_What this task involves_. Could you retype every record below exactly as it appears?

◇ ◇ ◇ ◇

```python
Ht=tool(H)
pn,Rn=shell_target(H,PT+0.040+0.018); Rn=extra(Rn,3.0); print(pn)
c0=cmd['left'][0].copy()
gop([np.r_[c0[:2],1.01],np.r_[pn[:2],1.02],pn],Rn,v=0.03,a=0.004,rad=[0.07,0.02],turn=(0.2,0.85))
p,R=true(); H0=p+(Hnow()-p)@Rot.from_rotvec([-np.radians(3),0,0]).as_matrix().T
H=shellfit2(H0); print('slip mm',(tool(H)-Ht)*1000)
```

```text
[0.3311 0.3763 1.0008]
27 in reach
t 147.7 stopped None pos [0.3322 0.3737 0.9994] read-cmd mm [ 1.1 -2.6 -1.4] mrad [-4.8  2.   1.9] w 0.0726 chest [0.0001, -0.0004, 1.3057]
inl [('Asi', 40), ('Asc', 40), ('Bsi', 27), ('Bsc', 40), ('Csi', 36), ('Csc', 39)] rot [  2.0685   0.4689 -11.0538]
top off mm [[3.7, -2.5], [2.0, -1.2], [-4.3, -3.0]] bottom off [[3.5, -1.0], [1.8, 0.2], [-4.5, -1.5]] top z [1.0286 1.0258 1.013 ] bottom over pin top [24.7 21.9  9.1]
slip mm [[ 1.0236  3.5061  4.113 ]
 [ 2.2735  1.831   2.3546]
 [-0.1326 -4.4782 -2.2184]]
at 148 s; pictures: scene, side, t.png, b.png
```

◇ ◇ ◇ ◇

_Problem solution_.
```python
Ht=tool(H)
pn,Rn=shell_target(H,PT+0.040+0.018); Rn=extra(Rn,3.0); print(pn)
c0=cmd['left'][0].copy()
gop([np.r_[c0[:2],1.01],np.r_[pn[:2],1.02],pn],Rn,v=0.03,a=0.004,rad=[0.07,0.02],turn=(0.2,0.85))
p,R=true(); H0=p+(Hnow()-p)@Rot.from_rotvec([-np.radians(3),0,0]).as_matrix().T
H=shellfit2(H0); print('slip mm',(tool(H)-Ht)*1000)
```

```text
[0.3311 0.3763 1.0008]
27 in reach
t 147.7 stopped None pos [0.3322 0.3737 0.9994] read-cmd mm [ 1.1 -2.6 -1.4] mrad [-4.8  2.   1.9] w 0.0726 chest [0.0001, -0.0004, 1.3057]
inl [('Asi', 40), ('Asc', 40), ('Bsi', 27), ('Bsc', 40), ('Csi', 36), ('Csc', 39)] rot [  2.0685   0.4689 -11.0538]
top off mm [[3.7, -2.5], [2.0, -1.2], [-4.3, -3.0]] bottom off [[3.5, -1.0], [1.8, 0.2], [-4.5, -1.5]] top z [1.0286 1.0258 1.013 ] bottom over pin top [24.7 21.9  9.1]
slip mm [[ 1.0236  3.5061  4.113 ]
 [ 2.2735  1.831   2.3546]
 [-0.1326 -4.4782 -2.2184]]
at 148 s; pictures: scene, side, t.png, b.png
```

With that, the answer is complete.